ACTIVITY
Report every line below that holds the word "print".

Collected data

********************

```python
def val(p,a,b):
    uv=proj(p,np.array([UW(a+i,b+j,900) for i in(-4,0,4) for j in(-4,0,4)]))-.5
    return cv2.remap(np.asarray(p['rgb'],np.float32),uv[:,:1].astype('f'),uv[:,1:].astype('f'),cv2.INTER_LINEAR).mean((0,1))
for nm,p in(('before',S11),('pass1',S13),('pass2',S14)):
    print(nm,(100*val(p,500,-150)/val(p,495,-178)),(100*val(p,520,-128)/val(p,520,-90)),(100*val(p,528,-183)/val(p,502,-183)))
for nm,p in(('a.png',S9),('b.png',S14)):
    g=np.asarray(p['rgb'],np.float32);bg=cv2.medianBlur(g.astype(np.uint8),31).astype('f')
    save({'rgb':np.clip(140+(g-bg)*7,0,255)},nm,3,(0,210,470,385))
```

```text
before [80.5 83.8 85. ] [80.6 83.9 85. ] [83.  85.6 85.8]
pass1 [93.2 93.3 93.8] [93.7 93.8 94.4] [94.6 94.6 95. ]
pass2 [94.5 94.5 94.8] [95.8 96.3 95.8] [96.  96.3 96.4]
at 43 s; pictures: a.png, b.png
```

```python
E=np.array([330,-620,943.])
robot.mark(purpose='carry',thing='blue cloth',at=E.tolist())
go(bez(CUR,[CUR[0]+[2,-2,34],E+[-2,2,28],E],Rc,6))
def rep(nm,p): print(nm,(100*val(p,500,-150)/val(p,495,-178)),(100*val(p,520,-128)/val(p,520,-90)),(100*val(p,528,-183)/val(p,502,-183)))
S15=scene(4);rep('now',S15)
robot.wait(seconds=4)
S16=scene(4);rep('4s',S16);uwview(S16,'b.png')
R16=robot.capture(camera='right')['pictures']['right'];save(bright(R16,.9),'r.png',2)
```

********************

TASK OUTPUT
    print(nm,(100*val(p,500,-150)/val(p,495,-178)),(100*val(p,520,-128)/val(p,520,-90)),(100*val(p,528,-183)/val(p,502,-183)))
def rep(nm,p): print(nm,(100*val(p,500,-150)/val(p,495,-178)),(100*val(p,520,-128)/val(p,520,-90)),(100*val(p,528,-183)/val(p,502,-183)))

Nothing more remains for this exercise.